这枚印章是何孟雄和缪伯英的结婚喜章,“伯雄”是各取两人名字中的一个字组成的,妻名在前,夫名在后。他们将共同拥有的书籍加盖“伯雄藏书”印章,寓意他们因共同的理想信念而结合在一起。这枚印章见证了他们的爱情,也见证了他们的革命事业。
1927年7月,由于革命形势的变化,何孟雄和缪伯英的工作转入地下,不久奉调上海参加中共江苏省委工作。赴沪前,他们将一些不便携带或不利于在秘密环境中使用的物品,分散留给了亲属。半个多世纪后,他们的亲属将其中一部分遗物捐赠给龙华烈士纪念馆,其中就包括印有“伯雄藏书”的《前锋》杂志。
“何孟雄、缪伯英是中国共产党在北京地区的第一批党员。”邹强说,“他们是在共同参与党的创建活动以及革命斗争中结识,并产生感情的。”
何孟雄是湖南酃县(今炎陵)人,出生于1898年。高小毕业后,他到省城长沙读书,与毛泽东、蔡和森等相识并结下友谊。1919年3月,何孟雄进入北京大学政治系旁听,深受新思潮影响,积极投身五四运动。《北京大学校史》将何孟雄与李大钊、陈独秀、邓中夏、罗章龙等人同时列为五四时期北大进步力量的主要代表。
1920年3月,在李大钊的指导和帮助下,何孟雄与邓中夏、罗章龙等人发起成立了中国第一个马克思主义学说研究团体——北京大学马克思学说研究会。同年11月,何孟雄加入北京社会主义青年团和北京共产党早期组织。
缪伯英也是湖南人,1899年出生于長沙,从小就被思想开明的父亲送进学堂读书。1919年,缪伯英以长沙考区第一名的成绩考入北京女子高等师范学校(现北京师范大学)理化科,结识了一大批来自全国各地的有志青年,其中就包括何孟雄。

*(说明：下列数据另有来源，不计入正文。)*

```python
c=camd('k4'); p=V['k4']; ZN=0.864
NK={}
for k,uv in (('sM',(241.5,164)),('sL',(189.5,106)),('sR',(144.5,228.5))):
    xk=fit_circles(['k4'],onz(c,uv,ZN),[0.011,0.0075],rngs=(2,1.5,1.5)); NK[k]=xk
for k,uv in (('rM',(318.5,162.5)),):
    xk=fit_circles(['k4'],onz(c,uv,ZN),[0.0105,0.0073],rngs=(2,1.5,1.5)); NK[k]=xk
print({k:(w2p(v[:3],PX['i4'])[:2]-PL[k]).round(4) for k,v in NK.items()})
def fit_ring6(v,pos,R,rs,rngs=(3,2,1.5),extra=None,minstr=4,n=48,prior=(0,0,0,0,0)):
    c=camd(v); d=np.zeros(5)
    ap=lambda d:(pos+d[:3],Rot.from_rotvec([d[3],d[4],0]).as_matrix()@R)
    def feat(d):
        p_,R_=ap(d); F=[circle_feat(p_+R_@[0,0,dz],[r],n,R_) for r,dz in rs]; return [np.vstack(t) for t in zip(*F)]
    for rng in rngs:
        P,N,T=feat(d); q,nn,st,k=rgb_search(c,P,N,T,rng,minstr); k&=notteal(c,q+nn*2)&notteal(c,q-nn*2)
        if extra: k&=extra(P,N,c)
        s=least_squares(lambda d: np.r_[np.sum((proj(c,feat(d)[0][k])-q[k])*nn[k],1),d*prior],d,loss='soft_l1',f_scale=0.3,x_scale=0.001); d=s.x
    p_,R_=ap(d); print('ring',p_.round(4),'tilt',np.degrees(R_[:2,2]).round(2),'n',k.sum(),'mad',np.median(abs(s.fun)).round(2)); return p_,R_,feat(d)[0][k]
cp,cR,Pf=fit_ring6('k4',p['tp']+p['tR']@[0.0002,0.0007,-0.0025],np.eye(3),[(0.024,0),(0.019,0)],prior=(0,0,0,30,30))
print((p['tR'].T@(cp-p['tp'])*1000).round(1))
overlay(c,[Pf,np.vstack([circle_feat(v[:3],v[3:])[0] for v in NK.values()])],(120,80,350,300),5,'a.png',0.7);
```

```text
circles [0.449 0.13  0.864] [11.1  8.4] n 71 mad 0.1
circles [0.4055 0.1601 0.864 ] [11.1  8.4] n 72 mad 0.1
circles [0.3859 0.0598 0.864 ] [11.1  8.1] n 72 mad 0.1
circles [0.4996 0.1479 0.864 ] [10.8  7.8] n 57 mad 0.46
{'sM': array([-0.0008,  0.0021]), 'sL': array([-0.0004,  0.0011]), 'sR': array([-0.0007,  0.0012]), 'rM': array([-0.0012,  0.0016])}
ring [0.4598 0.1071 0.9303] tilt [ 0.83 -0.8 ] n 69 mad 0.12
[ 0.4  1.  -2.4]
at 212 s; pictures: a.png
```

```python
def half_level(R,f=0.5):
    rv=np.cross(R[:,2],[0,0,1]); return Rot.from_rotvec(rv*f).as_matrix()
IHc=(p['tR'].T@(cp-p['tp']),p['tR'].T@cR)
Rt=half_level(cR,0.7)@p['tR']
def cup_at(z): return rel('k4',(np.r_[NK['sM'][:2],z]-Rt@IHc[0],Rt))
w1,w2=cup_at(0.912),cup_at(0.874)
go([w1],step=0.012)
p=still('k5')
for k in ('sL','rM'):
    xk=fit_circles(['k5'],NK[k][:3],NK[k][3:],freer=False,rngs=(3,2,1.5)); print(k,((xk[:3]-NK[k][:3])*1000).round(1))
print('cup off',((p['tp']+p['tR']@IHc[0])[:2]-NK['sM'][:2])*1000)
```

既是同乡,又志趣相投,何、缪二人很快熟悉起来。当时的北京大学是新文化运动的中心,加上有很多湖南老乡,缪伯英便经常到北大看书、听课,与同学们一起探讨拯救中国的道路。
何孟雄。(资料照片)
1922年,李大钊(后排右三)与北京女子高等师范学校同学合影。前排右四为缪伯英。
一次,在听完李大钊的演讲后,缪伯英深受触动,激动地走到李大钊面前说:“您讲得真好。我不是北大学生,您能收我做学生吗?”李大钊见她态度诚恳真挚,便答应下来。随后,在何孟雄的介绍下,缪伯英也加入了马克思学说研究会,后又加入北京共产党早期组织,成为中国共产党第一位女党员。
精神上的志同道合,让何孟雄与缪伯英的感情持续升温,但严酷的现实也不断考验着两人的感情。1921年4月,何孟雄代表北京社会主义青年团赴莫斯科出席少共国际第二次代表大会,行至中苏边界的满洲里时,被奉系军阀逮捕。
这是何孟雄第三次入狱。第一次是1919年6月,他在街头演讲时被北洋军阀逮捕,两天后被释放;第二次是1920年5月,他在纪念“五一”劳动节的游行中被捕,5月17日被北大保释出来。第三次被捕后,何孟雄遭受了各种酷刑,但没有吐露任何信息。在牢房里,他写下一首《狱中题壁》诗——
当年小吏陷江州,今日龙江作楚囚。
万里投荒阿穆尔,从容莫负少年头。
“经过李大钊、罗章龙等人的营救,何孟雄再次被保释出狱。后来,他又被捕过两次,前后加起来,一共五次。”邹强说,“每次有了生的机会后,他依然选择继续革命,直到再次被捕、再次出狱、继续革命……百折不挠。”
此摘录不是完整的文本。